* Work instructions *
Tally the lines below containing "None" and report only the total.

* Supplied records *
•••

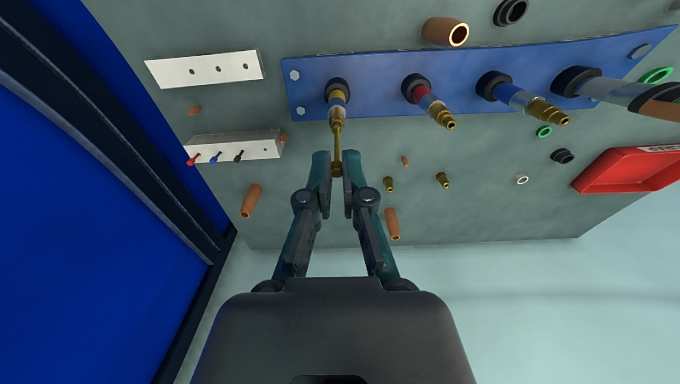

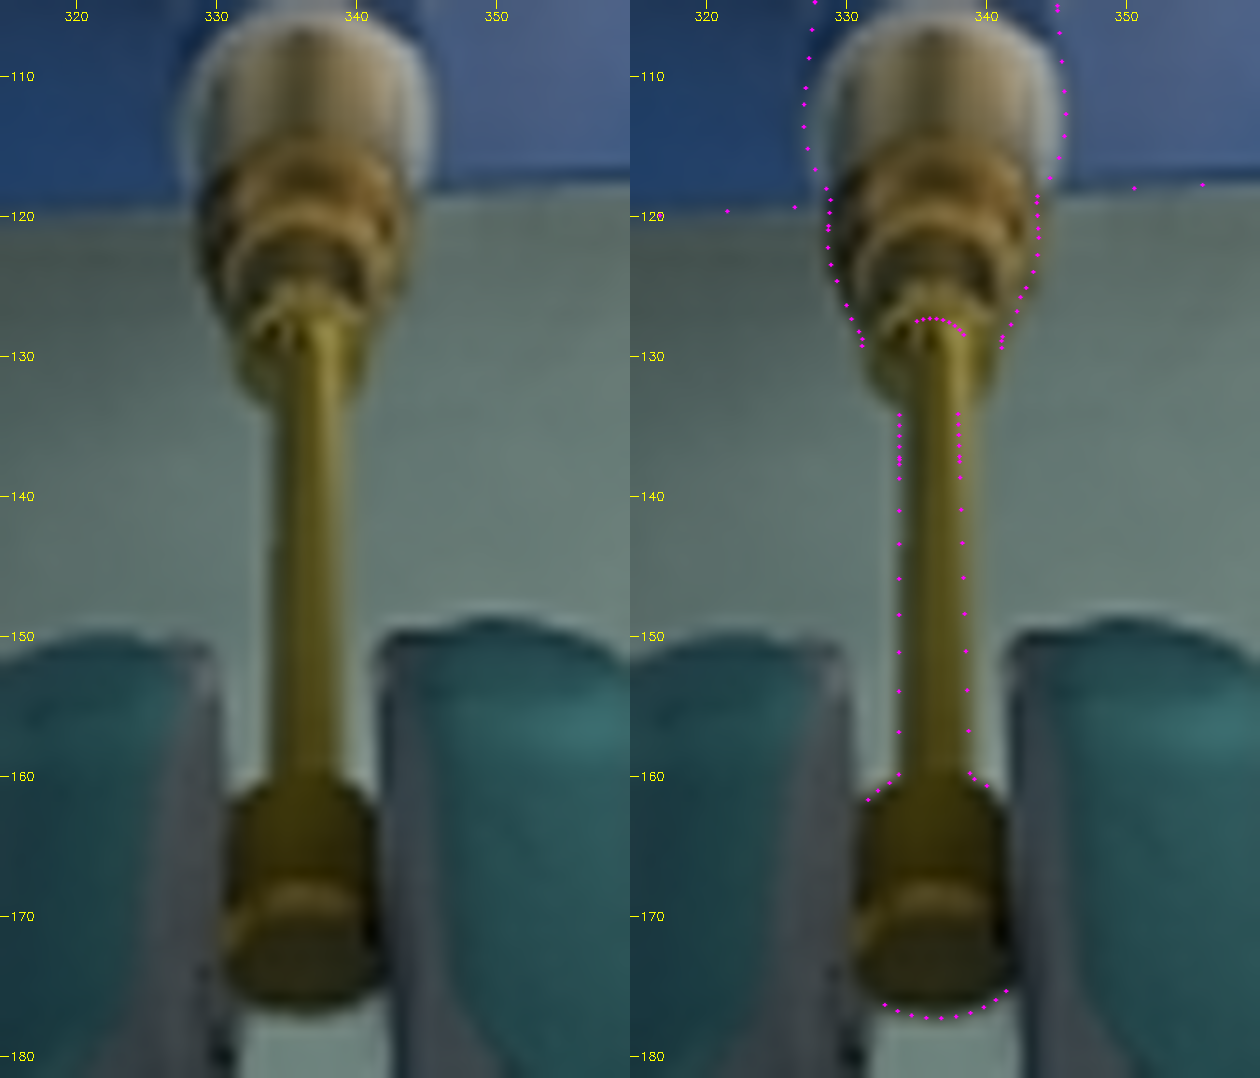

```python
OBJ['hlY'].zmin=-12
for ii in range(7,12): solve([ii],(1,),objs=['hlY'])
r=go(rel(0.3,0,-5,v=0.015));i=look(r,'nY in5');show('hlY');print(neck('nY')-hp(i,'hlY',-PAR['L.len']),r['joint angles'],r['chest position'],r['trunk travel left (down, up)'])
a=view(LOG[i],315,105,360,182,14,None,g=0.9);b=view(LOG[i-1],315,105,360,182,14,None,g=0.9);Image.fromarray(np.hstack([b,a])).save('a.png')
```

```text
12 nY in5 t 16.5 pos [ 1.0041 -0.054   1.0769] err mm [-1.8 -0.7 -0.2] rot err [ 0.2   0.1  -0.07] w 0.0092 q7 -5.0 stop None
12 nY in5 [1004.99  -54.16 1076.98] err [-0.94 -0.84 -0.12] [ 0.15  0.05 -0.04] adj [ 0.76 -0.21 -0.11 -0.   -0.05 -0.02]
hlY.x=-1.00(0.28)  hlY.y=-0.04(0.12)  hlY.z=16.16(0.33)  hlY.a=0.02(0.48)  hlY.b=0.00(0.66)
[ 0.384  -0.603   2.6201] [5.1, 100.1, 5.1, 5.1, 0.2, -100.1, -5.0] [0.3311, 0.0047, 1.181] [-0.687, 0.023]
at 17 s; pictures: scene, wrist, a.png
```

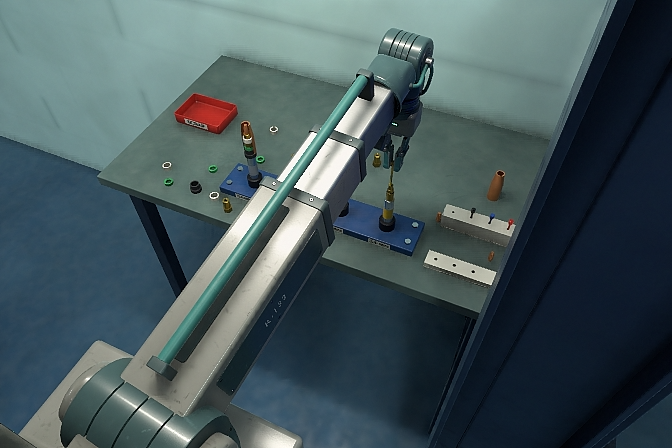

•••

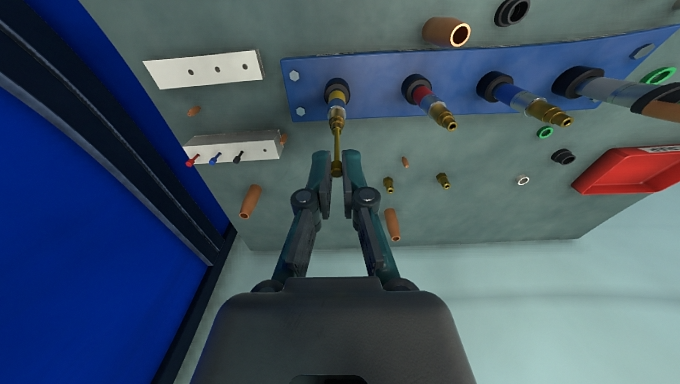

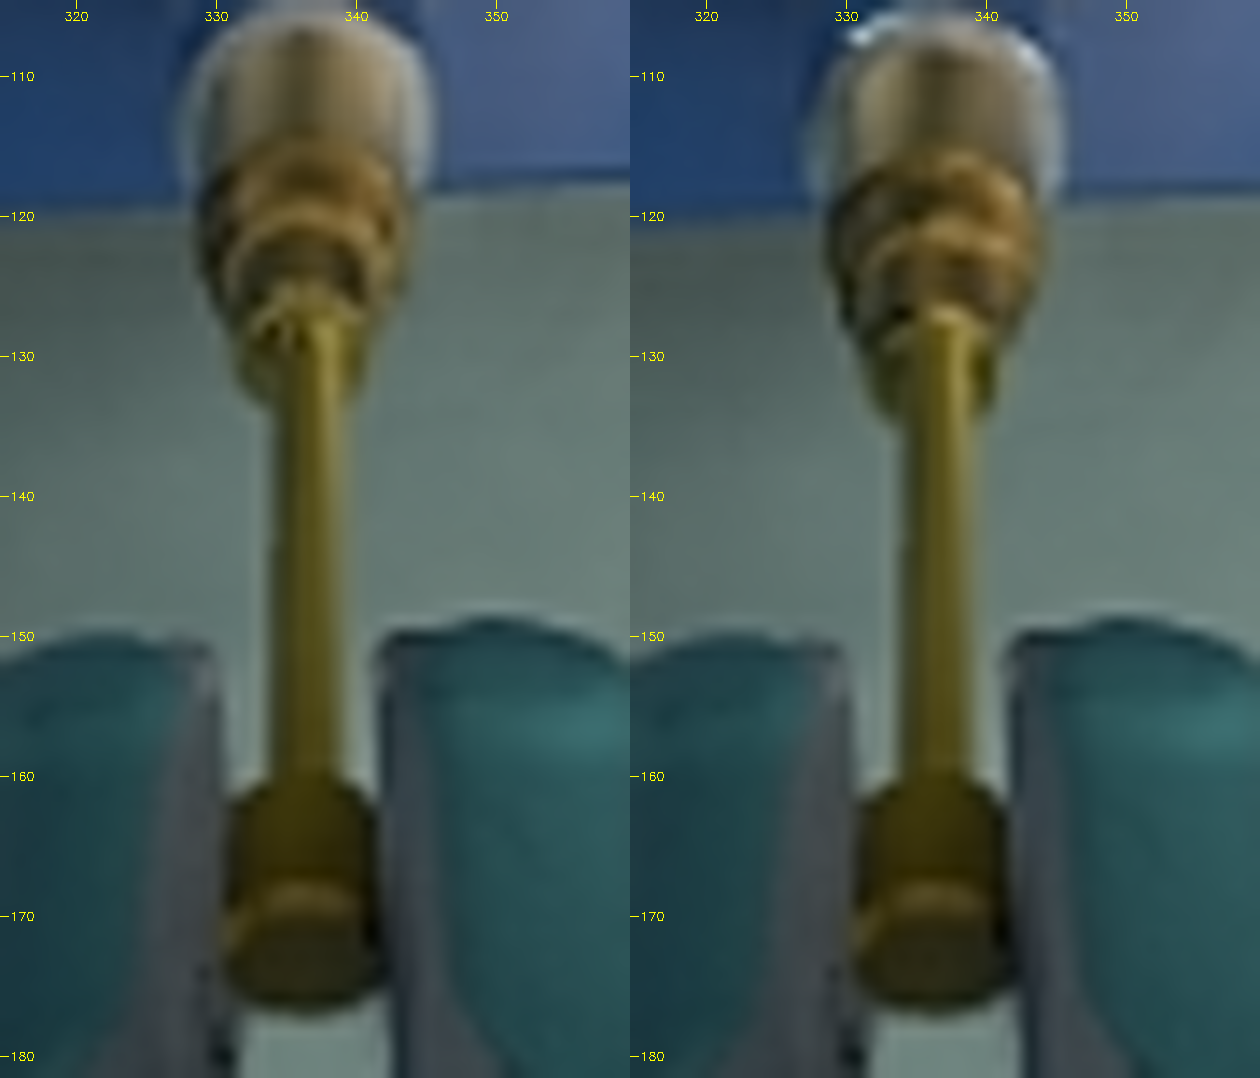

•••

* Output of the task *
2